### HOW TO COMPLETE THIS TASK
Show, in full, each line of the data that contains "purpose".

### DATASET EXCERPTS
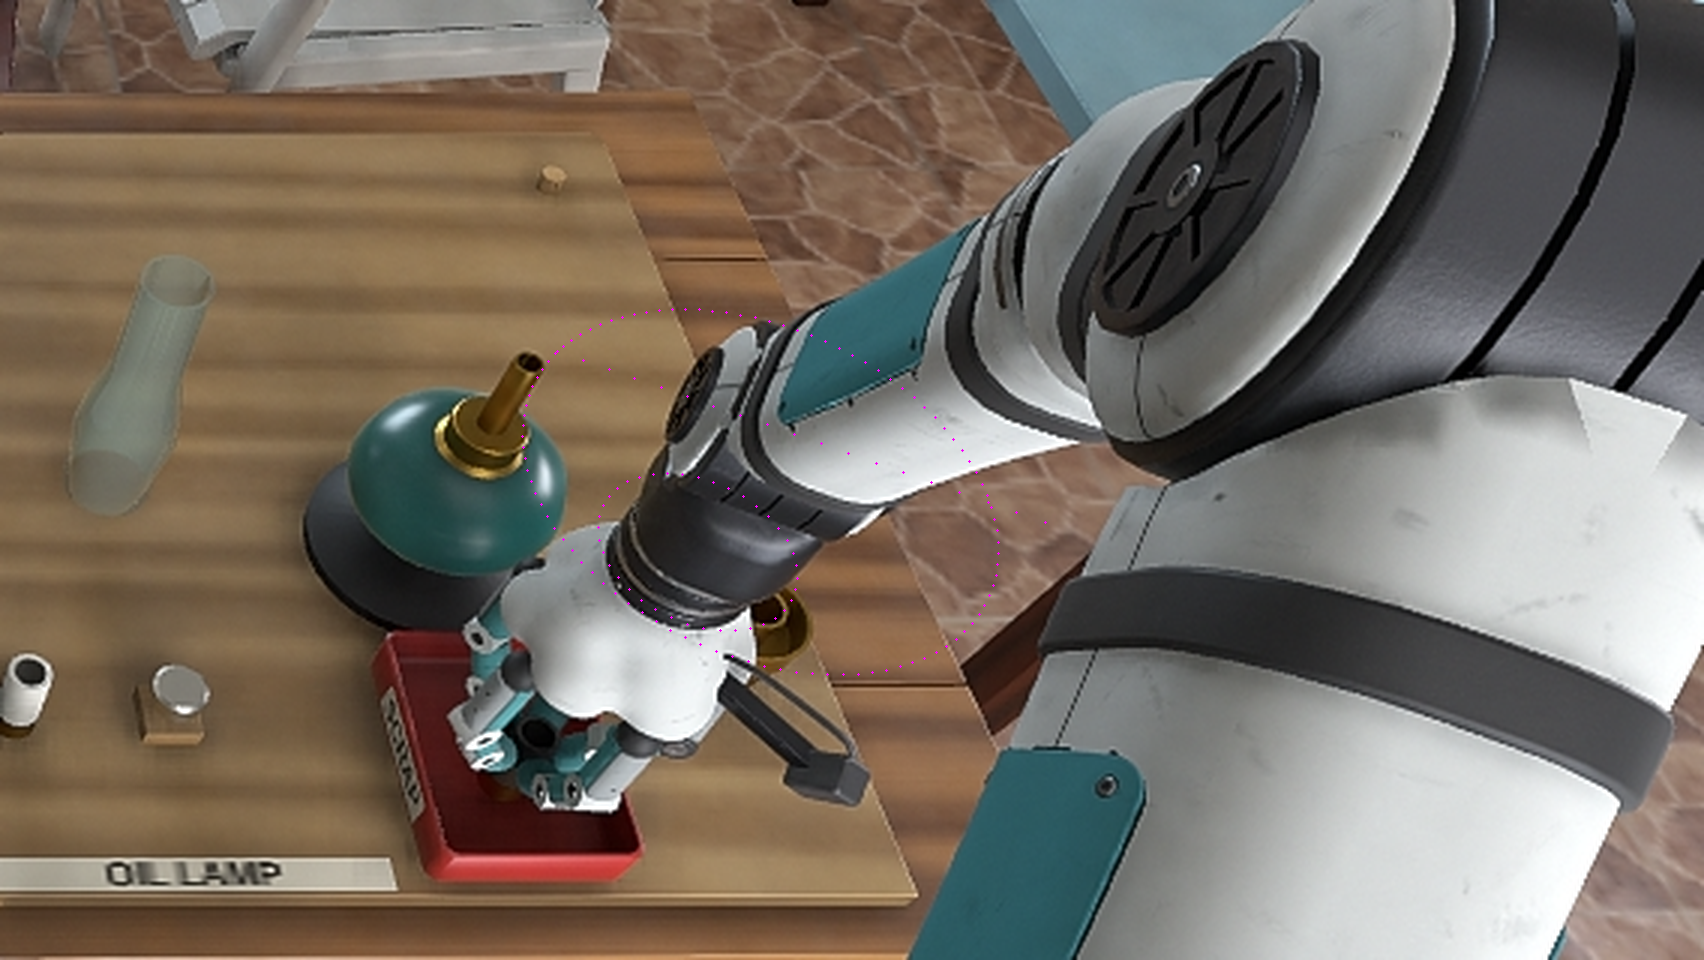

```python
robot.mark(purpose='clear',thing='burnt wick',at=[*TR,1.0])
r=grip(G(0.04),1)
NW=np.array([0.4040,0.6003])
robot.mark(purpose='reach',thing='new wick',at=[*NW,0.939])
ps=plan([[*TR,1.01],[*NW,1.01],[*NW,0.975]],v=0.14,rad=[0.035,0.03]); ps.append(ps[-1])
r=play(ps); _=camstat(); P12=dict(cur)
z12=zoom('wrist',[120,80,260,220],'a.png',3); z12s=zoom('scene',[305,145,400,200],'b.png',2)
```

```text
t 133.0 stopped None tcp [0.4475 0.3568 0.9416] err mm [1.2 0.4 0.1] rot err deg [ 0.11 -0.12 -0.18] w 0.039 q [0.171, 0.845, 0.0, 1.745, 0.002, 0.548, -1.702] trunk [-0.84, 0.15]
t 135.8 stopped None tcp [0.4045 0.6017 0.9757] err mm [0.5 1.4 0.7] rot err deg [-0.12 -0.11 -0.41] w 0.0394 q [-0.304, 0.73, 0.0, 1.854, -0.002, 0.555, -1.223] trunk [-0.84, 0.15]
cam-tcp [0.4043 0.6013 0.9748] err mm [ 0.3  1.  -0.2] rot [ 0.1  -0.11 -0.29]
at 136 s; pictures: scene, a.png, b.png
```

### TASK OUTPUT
robot.mark(purpose='clear',thing='burnt wick',at=[*TR,1.0])
robot.mark(purpose='reach',thing='new wick',at=[*NW,0.939])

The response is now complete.